Using Reflection as a Tool to Deepen Learning

Reflection and thoughtful questioning is an important tool that can be used to deepen one’s learning experience and overall understanding of a new skill. By reflecting on the choices a rep did or did not make in that certain situation, they can think critically about the experience and improve their confidence for their next encounter.

The book “Open to Outcome” describes a five-question model that can be used to facilitate meaningful experiential learning through reflective practice. Consider leveraging these questions as part of learning exercises such as role-playing or peer shadowing in order to help reps contextualize their experiences:

  • Did you notice…?
  • Why did that happen?
  • Does this happen in ___?
  • Who? What? Where? When? Why? Or, give an example.
  • What will you do now?

“If there was a first principle of learning, it would be attention,” said Jacobson. “We have to pay attention. The five questions allow us to maybe get away from that desire to always be the expert and empower our learners to be the expert by simply calling their attention.”
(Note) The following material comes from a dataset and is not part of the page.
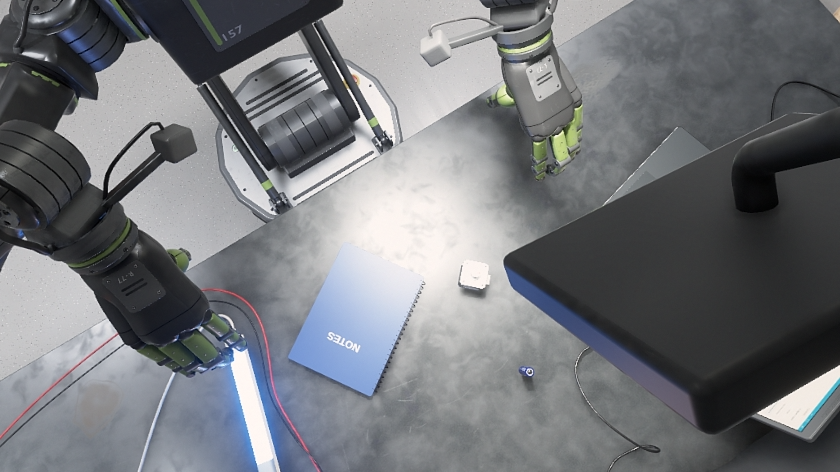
Reflection leads to important moments of awareness. This newfound awareness allows for new learning opportunities, as the rep is able to analyze their behavior in a constructive and thoughtful way. This reflection process leads to a powerful learning experience that can pave the way for successful customer interactions.

Experiential learning is critical to equipping reps with the confidence needed to be successful in their role. By helping reps get hands-on practice and real-time feedback, enablement can help expose reps to the potential solutions for the various situations that may come their way.

“The more that you can get your hands dirty with the experience I think the more the learning sticks,” said Schoeberlein.